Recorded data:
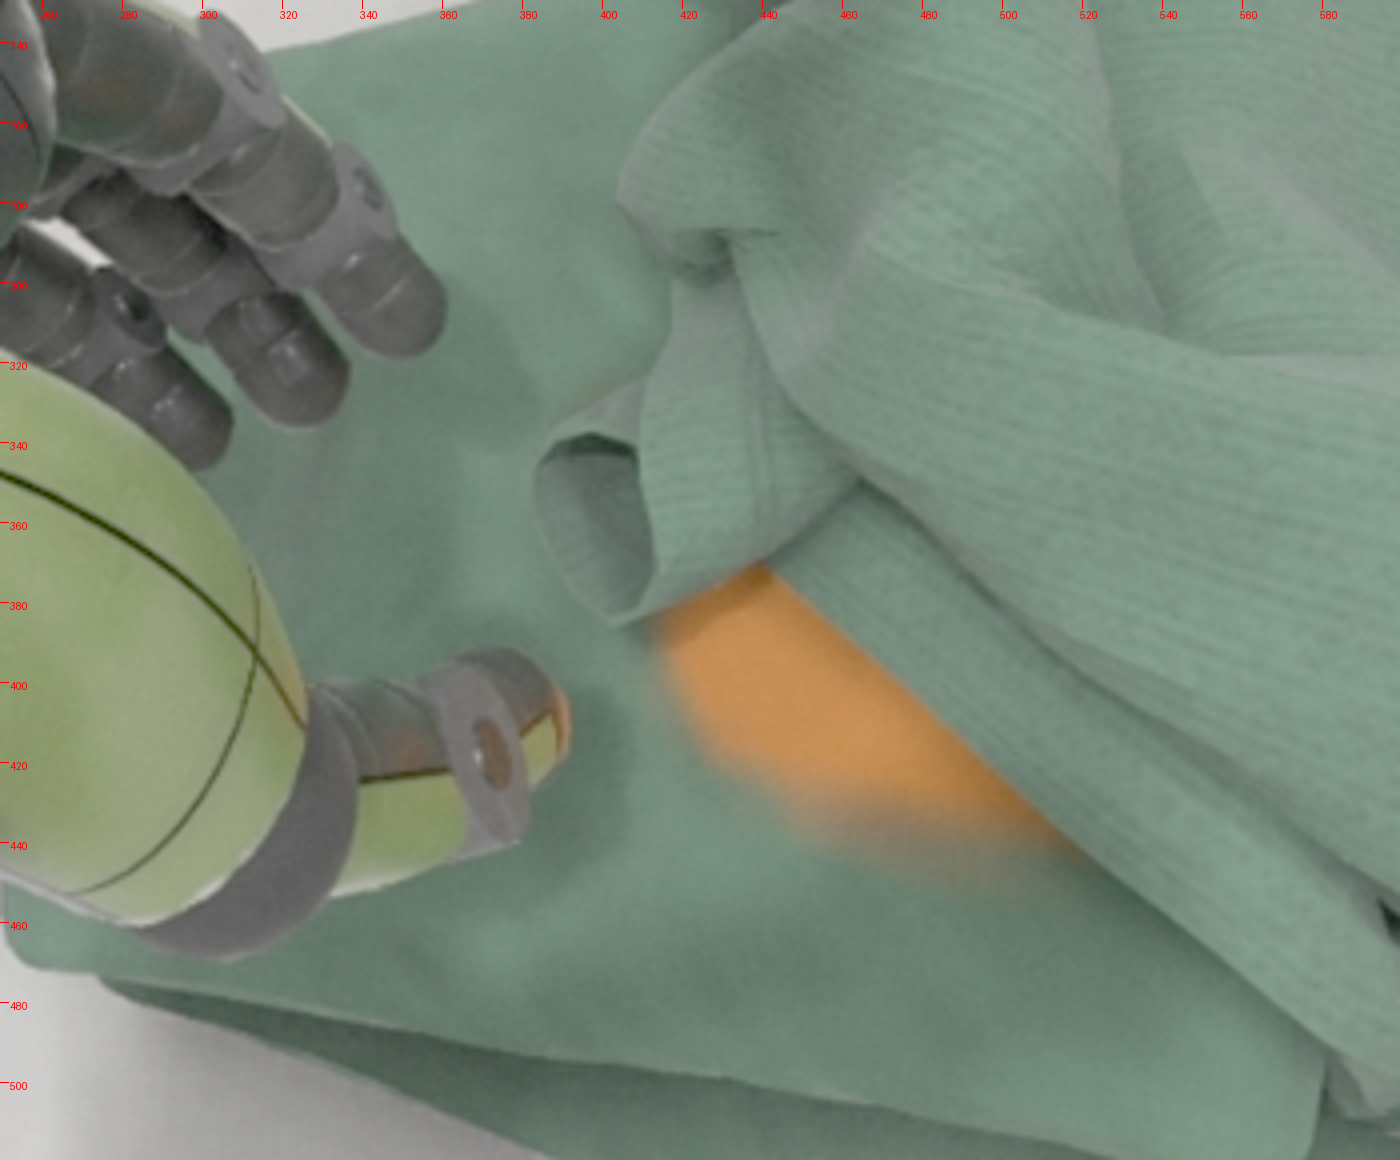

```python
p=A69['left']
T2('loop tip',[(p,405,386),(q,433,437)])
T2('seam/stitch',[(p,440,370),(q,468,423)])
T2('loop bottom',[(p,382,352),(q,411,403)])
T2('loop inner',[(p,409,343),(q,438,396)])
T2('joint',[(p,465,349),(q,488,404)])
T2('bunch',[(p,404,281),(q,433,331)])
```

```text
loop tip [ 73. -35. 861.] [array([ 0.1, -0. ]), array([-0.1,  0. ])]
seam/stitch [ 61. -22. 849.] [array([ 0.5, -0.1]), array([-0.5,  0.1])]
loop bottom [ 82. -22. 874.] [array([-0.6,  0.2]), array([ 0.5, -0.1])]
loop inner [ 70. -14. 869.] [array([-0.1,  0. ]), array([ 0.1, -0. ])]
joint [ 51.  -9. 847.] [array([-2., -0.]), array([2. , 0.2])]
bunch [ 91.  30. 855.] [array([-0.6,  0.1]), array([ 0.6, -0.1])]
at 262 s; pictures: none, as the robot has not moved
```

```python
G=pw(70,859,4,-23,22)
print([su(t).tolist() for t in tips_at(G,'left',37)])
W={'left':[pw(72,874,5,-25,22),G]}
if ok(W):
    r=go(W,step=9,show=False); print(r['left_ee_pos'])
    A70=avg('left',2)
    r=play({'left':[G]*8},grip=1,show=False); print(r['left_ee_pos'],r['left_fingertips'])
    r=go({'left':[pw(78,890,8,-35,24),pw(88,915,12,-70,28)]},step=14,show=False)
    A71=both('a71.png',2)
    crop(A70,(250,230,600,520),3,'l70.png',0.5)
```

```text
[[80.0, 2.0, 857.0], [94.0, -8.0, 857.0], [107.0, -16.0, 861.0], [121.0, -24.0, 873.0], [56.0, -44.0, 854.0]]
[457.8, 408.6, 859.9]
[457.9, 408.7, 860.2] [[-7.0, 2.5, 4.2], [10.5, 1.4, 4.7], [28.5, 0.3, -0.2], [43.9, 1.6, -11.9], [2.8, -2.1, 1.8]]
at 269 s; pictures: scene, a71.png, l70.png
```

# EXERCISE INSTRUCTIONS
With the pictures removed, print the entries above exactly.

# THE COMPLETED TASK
```python
p=A69['left']
T2('loop tip',[(p,405,386),(q,433,437)])
T2('seam/stitch',[(p,440,370),(q,468,423)])
T2('loop bottom',[(p,382,352),(q,411,403)])
T2('loop inner',[(p,409,343),(q,438,396)])
T2('joint',[(p,465,349),(q,488,404)])
T2('bunch',[(p,404,281),(q,433,331)])
```

```text
loop tip [ 73. -35. 861.] [array([ 0.1, -0. ]), array([-0.1,  0. ])]
seam/stitch [ 61. -22. 849.] [array([ 0.5, -0.1]), array([-0.5,  0.1])]
loop bottom [ 82. -22. 874.] [array([-0.6,  0.2]), array([ 0.5, -0.1])]
loop inner [ 70. -14. 869.] [array([-0.1,  0. ]), array([ 0.1, -0. ])]
joint [ 51.  -9. 847.] [array([-2., -0.]), array([2. , 0.2])]
bunch [ 91.  30. 855.] [array([-0.6,  0.1]), array([ 0.6, -0.1])]
at 262 s; pictures: none, as the robot has not moved
```

```python
G=pw(70,859,4,-23,22)
print([su(t).tolist() for t in tips_at(G,'left',37)])
W={'left':[pw(72,874,5,-25,22),G]}
if ok(W):
    r=go(W,step=9,show=False); print(r['left_ee_pos'])
    A70=avg('left',2)
    r=play({'left':[G]*8},grip=1,show=False); print(r['left_ee_pos'],r['left_fingertips'])
    r=go({'left':[pw(78,890,8,-35,24),pw(88,915,12,-70,28)]},step=14,show=False)
    A71=both('a71.png',2)
    crop(A70,(250,230,600,520),3,'l70.png',0.5)
```

```text
[[80.0, 2.0, 857.0], [94.0, -8.0, 857.0], [107.0, -16.0, 861.0], [121.0, -24.0, 873.0], [56.0, -44.0, 854.0]]
[457.8, 408.6, 859.9]
[457.9, 408.7, 860.2] [[-7.0, 2.5, 4.2], [10.5, 1.4, 4.7], [28.5, 0.3, -0.2], [43.9, 1.6, -11.9], [2.8, -2.1, 1.8]]
at 269 s; pictures: scene, a71.png, l70.png
```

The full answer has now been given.